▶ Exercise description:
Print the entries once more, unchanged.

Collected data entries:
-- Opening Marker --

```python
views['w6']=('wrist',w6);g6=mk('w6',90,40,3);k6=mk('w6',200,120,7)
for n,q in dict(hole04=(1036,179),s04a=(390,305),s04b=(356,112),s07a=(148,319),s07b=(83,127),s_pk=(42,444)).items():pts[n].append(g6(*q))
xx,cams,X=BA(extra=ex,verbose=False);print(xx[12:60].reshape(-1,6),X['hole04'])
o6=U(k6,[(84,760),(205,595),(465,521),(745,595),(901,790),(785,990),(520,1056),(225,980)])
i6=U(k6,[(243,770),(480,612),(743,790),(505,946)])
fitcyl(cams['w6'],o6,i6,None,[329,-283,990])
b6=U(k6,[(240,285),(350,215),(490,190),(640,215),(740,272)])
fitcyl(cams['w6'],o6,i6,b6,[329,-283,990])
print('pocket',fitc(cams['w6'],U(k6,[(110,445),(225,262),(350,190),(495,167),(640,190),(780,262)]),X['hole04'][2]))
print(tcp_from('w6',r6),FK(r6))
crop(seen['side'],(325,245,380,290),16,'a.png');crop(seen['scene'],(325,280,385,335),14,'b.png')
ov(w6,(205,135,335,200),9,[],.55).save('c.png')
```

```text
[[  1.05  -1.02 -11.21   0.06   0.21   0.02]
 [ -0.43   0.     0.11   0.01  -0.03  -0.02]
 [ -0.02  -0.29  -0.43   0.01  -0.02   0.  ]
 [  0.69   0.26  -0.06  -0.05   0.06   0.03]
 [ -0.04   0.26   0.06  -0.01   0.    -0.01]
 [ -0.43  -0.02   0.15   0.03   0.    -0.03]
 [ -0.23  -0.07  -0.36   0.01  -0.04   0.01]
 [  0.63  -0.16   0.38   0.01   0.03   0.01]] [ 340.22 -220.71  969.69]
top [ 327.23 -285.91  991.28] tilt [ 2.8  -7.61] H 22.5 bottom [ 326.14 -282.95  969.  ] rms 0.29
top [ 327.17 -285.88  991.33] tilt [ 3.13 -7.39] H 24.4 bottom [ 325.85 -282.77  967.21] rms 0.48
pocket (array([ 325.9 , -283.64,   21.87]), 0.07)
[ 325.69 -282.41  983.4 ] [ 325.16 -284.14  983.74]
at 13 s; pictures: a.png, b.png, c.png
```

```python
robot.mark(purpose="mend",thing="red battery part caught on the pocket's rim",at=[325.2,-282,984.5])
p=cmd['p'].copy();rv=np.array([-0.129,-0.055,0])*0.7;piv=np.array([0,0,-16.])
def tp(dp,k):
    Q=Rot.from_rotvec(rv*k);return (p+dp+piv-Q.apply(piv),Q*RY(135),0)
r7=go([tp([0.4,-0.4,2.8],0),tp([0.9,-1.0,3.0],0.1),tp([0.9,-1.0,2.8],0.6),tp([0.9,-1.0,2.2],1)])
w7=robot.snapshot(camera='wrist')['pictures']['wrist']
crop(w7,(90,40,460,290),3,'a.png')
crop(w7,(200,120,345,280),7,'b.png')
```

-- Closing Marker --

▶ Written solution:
```python
views['w6']=('wrist',w6);g6=mk('w6',90,40,3);k6=mk('w6',200,120,7)
for n,q in dict(hole04=(1036,179),s04a=(390,305),s04b=(356,112),s07a=(148,319),s07b=(83,127),s_pk=(42,444)).items():pts[n].append(g6(*q))
xx,cams,X=BA(extra=ex,verbose=False);print(xx[12:60].reshape(-1,6),X['hole04'])
o6=U(k6,[(84,760),(205,595),(465,521),(745,595),(901,790),(785,990),(520,1056),(225,980)])
i6=U(k6,[(243,770),(480,612),(743,790),(505,946)])
fitcyl(cams['w6'],o6,i6,None,[329,-283,990])
b6=U(k6,[(240,285),(350,215),(490,190),(640,215),(740,272)])
fitcyl(cams['w6'],o6,i6,b6,[329,-283,990])
print('pocket',fitc(cams['w6'],U(k6,[(110,445),(225,262),(350,190),(495,167),(640,190),(780,262)]),X['hole04'][2]))
print(tcp_from('w6',r6),FK(r6))
crop(seen['side'],(325,245,380,290),16,'a.png');crop(seen['scene'],(325,280,385,335),14,'b.png')
ov(w6,(205,135,335,200),9,[],.55).save('c.png')
```

```text
[[  1.05  -1.02 -11.21   0.06   0.21   0.02]
 [ -0.43   0.     0.11   0.01  -0.03  -0.02]
 [ -0.02  -0.29  -0.43   0.01  -0.02   0.  ]
 [  0.69   0.26  -0.06  -0.05   0.06   0.03]
 [ -0.04   0.26   0.06  -0.01   0.    -0.01]
 [ -0.43  -0.02   0.15   0.03   0.    -0.03]
 [ -0.23  -0.07  -0.36   0.01  -0.04   0.01]
 [  0.63  -0.16   0.38   0.01   0.03   0.01]] [ 340.22 -220.71  969.69]
top [ 327.23 -285.91  991.28] tilt [ 2.8  -7.61] H 22.5 bottom [ 326.14 -282.95  969.  ] rms 0.29
top [ 327.17 -285.88  991.33] tilt [ 3.13 -7.39] H 24.4 bottom [ 325.85 -282.77  967.21] rms 0.48
pocket (array([ 325.9 , -283.64,   21.87]), 0.07)
[ 325.69 -282.41  983.4 ] [ 325.16 -284.14  983.74]
at 13 s; pictures: a.png, b.png, c.png
```

```python
robot.mark(purpose="mend",thing="red battery part caught on the pocket's rim",at=[325.2,-282,984.5])
p=cmd['p'].copy();rv=np.array([-0.129,-0.055,0])*0.7;piv=np.array([0,0,-16.])
def tp(dp,k):
    Q=Rot.from_rotvec(rv*k);return (p+dp+piv-Q.apply(piv),Q*RY(135),0)
r7=go([tp([0.4,-0.4,2.8],0),tp([0.9,-1.0,3.0],0.1),tp([0.9,-1.0,2.8],0.6),tp([0.9,-1.0,2.2],1)])
w7=robot.snapshot(camera='wrist')['pictures']['wrist']
crop(w7,(90,40,460,290),3,'a.png')
crop(w7,(200,120,345,280),7,'b.png')
```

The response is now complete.